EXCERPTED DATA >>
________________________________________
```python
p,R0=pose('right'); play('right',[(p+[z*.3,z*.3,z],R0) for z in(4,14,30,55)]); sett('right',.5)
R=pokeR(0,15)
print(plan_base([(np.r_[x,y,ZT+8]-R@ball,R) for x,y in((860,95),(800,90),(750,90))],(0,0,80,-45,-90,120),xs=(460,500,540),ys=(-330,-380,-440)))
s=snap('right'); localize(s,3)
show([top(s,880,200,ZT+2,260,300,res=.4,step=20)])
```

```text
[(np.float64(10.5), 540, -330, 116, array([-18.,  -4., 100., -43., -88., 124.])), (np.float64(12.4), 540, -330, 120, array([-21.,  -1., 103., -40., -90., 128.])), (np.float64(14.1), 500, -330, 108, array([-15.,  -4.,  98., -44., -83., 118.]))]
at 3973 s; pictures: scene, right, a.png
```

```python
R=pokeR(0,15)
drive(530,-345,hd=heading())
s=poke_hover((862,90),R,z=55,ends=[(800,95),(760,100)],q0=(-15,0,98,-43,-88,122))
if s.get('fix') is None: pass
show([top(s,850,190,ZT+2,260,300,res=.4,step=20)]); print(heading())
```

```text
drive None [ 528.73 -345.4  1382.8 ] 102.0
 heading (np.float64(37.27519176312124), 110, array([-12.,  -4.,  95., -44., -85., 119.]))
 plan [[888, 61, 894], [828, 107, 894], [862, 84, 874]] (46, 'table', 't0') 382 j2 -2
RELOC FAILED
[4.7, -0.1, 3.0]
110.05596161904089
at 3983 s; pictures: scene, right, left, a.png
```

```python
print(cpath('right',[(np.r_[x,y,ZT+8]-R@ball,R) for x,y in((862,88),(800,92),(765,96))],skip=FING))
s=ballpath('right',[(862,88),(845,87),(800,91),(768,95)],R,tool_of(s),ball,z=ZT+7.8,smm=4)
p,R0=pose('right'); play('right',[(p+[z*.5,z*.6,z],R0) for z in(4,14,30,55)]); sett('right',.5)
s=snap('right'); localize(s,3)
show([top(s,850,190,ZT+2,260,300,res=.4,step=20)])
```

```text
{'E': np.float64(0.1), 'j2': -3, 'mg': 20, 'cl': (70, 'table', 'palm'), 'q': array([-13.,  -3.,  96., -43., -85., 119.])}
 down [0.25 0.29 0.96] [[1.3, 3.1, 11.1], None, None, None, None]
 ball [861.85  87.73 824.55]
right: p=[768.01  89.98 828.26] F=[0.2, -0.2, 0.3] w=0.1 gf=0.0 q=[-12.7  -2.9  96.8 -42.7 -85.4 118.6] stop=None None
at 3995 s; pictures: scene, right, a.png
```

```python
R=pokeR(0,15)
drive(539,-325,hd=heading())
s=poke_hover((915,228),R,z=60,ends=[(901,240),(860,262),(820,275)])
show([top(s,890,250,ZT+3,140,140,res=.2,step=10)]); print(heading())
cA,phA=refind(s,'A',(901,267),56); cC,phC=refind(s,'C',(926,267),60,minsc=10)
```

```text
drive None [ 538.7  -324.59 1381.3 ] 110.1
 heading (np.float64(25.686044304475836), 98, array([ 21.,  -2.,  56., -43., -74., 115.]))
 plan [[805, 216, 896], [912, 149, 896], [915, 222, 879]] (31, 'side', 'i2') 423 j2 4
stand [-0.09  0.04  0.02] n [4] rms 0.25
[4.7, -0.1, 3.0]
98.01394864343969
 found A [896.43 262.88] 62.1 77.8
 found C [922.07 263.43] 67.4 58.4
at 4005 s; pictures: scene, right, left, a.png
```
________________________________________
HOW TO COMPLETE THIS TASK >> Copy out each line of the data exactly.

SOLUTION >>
```python
p,R0=pose('right'); play('right',[(p+[z*.3,z*.3,z],R0) for z in(4,14,30,55)]); sett('right',.5)
R=pokeR(0,15)
print(plan_base([(np.r_[x,y,ZT+8]-R@ball,R) for x,y in((860,95),(800,90),(750,90))],(0,0,80,-45,-90,120),xs=(460,500,540),ys=(-330,-380,-440)))
s=snap('right'); localize(s,3)
show([top(s,880,200,ZT+2,260,300,res=.4,step=20)])
```

```text
[(np.float64(10.5), 540, -330, 116, array([-18.,  -4., 100., -43., -88., 124.])), (np.float64(12.4), 540, -330, 120, array([-21.,  -1., 103., -40., -90., 128.])), (np.float64(14.1), 500, -330, 108, array([-15.,  -4.,  98., -44., -83., 118.]))]
at 3973 s; pictures: scene, right, a.png
```

```python
R=pokeR(0,15)
drive(530,-345,hd=heading())
s=poke_hover((862,90),R,z=55,ends=[(800,95),(760,100)],q0=(-15,0,98,-43,-88,122))
if s.get('fix') is None: pass
show([top(s,850,190,ZT+2,260,300,res=.4,step=20)]); print(heading())
```

```text
drive None [ 528.73 -345.4  1382.8 ] 102.0
 heading (np.float64(37.27519176312124), 110, array([-12.,  -4.,  95., -44., -85., 119.]))
 plan [[888, 61, 894], [828, 107, 894], [862, 84, 874]] (46, 'table', 't0') 382 j2 -2
RELOC FAILED
[4.7, -0.1, 3.0]
110.05596161904089
at 3983 s; pictures: scene, right, left, a.png
```

```python
print(cpath('right',[(np.r_[x,y,ZT+8]-R@ball,R) for x,y in((862,88),(800,92),(765,96))],skip=FING))
s=ballpath('right',[(862,88),(845,87),(800,91),(768,95)],R,tool_of(s),ball,z=ZT+7.8,smm=4)
p,R0=pose('right'); play('right',[(p+[z*.5,z*.6,z],R0) for z in(4,14,30,55)]); sett('right',.5)
s=snap('right'); localize(s,3)
show([top(s,850,190,ZT+2,260,300,res=.4,step=20)])
```

```text
{'E': np.float64(0.1), 'j2': -3, 'mg': 20, 'cl': (70, 'table', 'palm'), 'q': array([-13.,  -3.,  96., -43., -85., 119.])}
 down [0.25 0.29 0.96] [[1.3, 3.1, 11.1], None, None, None, None]
 ball [861.85  87.73 824.55]
right: p=[768.01  89.98 828.26] F=[0.2, -0.2, 0.3] w=0.1 gf=0.0 q=[-12.7  -2.9  96.8 -42.7 -85.4 118.6] stop=None None
at 3995 s; pictures: scene, right, a.png
```

```python
R=pokeR(0,15)
drive(539,-325,hd=heading())
s=poke_hover((915,228),R,z=60,ends=[(901,240),(860,262),(820,275)])
show([top(s,890,250,ZT+3,140,140,res=.2,step=10)]); print(heading())
cA,phA=refind(s,'A',(901,267),56); cC,phC=refind(s,'C',(926,267),60,minsc=10)
```

```text
drive None [ 538.7  -324.59 1381.3 ] 110.1
 heading (np.float64(25.686044304475836), 98, array([ 21.,  -2.,  56., -43., -74., 115.]))
 plan [[805, 216, 896], [912, 149, 896], [915, 222, 879]] (31, 'side', 'i2') 423 j2 4
stand [-0.09  0.04  0.02] n [4] rms 0.25
[4.7, -0.1, 3.0]
98.01394864343969
 found A [896.43 262.88] 62.1 77.8
 found C [922.07 263.43] 67.4 58.4
at 4005 s; pictures: scene, right, left, a.png
```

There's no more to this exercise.